I Pre-Reading Activities

 Predictions: Using a Pre-reading Organizer

Directions: Examine the title of the post and of the actual article. Next examine  any photos. Write a paragraph describing what you think this article will discuss. A pre-reading organizer may be used.

Pre-reading chart by J. Swann

 

II. While Reading Activities

Word Inference

Directions: Try to infer the meanings of the words in bold taken from the article. You use a dictionary, thesaurus, and Word Chart for assistance.
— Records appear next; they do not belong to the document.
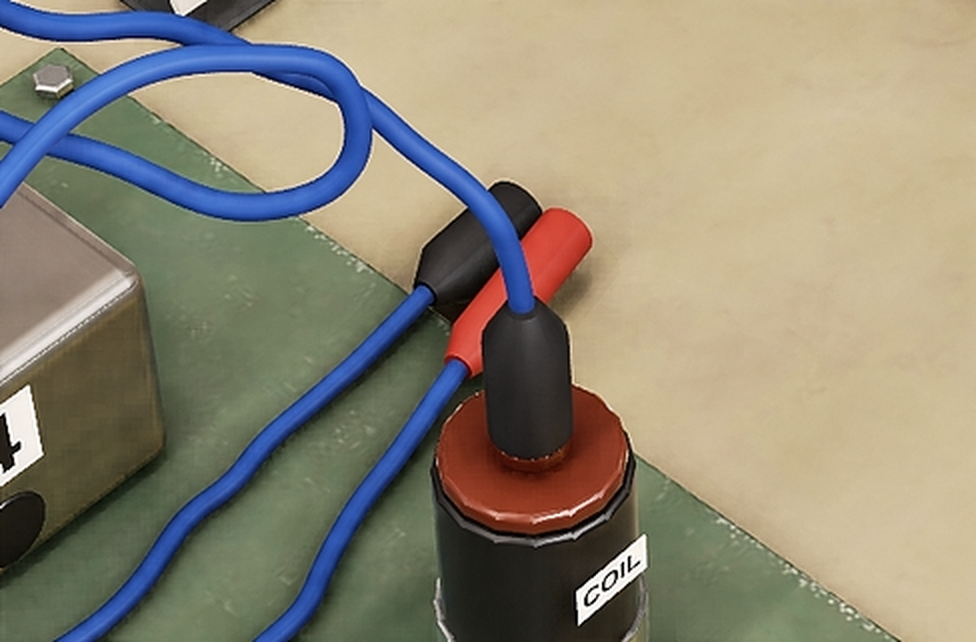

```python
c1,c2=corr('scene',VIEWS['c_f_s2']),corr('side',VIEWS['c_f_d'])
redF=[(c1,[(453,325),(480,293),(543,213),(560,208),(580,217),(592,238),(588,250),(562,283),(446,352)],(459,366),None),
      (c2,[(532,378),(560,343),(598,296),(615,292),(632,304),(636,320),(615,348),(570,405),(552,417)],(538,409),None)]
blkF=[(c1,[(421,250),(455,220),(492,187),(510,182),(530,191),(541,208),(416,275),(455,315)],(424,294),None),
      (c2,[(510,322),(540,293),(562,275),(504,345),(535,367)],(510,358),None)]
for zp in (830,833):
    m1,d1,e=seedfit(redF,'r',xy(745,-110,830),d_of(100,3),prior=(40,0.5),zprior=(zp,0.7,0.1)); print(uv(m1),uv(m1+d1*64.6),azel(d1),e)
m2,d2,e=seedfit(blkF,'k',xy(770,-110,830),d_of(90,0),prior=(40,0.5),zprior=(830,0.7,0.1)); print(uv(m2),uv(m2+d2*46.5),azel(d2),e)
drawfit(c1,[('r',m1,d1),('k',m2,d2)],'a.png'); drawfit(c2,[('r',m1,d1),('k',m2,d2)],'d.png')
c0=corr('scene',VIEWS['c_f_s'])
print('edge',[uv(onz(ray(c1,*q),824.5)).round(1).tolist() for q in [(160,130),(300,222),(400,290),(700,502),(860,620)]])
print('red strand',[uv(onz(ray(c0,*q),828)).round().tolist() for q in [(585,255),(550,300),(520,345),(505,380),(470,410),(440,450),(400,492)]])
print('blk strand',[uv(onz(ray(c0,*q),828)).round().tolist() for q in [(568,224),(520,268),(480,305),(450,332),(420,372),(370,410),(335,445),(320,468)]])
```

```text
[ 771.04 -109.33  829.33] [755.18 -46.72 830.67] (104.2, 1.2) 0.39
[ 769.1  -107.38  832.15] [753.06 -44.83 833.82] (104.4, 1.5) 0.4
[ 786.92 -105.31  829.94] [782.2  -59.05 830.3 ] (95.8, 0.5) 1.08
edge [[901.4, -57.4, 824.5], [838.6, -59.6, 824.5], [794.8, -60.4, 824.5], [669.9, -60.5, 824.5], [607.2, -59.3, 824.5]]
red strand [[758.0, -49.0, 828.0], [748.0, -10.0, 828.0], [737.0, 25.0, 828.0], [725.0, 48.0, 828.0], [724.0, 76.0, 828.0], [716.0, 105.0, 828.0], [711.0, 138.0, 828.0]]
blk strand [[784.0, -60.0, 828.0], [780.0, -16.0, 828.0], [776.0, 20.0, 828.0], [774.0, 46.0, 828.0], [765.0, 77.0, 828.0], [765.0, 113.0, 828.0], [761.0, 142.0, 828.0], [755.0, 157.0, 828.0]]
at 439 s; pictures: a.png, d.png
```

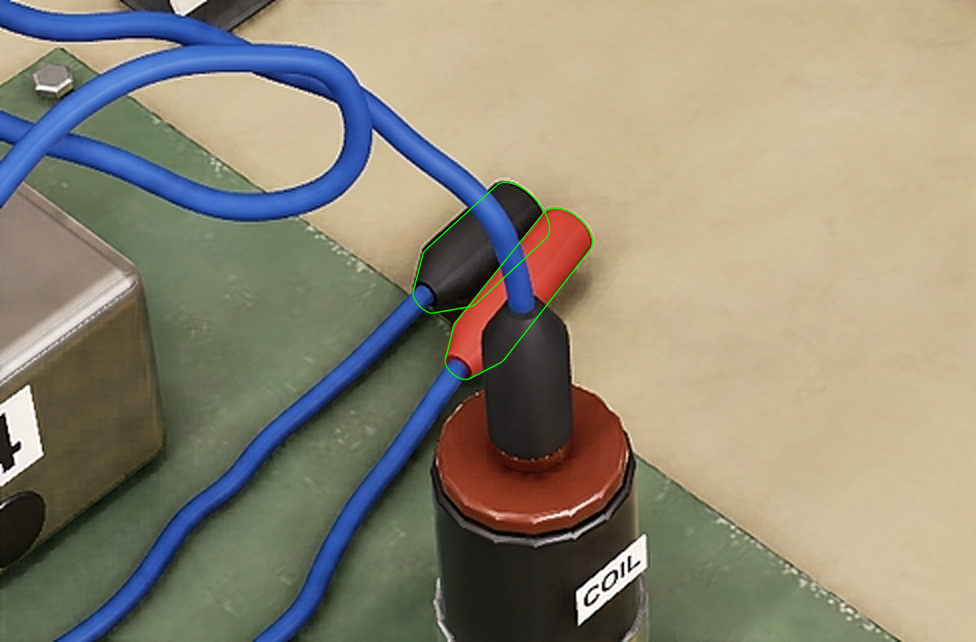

  1. A  Bouncer has advice for  parents.
  2. A referee also had some sound advice to stop kids from fighting.
  3. These conflict resolution experts know how to stop fights before and after they start.
  4. But would their techniques work on my brawling twins?
  5. Apparently even Jimmy Fallon works from home now.
  6. Shouting siblings saturate the backgrounds of video posts.
  7. Even before the pandemic had confined us to our homes, parents were seeking help from therapists.
  8. My twin 5-year-olds, Penny and Layla, are sweet but hell raisers when provoked.
  9. Sometimes, I channel my inner yogi and lead an impromptu group meditation.
  10. I like to hide from the bickering and guzzle rosé.

 

Grammar Focus: Identifying Prepositions

Directions: The following sentences are from the news article.  For each sentence choose the correct preposition from the choices listed. Note that not all prepositions listed are in the article.

Some Prepositions: at,  as, across, around,  by, during,  for, from, in, into,  of, on,  to, over,  off, through, up,  with, since,

As the mediator for mini quarreling versions of myself, I want to pull out my hair by the fistful. Sometimes, I channel my inner yogi and lead an impromptu group meditation. During other crises, I’ve sent us all to separate rooms, so I could hide from the bickering and guzzle rosé. At this point, I’d try just about anything.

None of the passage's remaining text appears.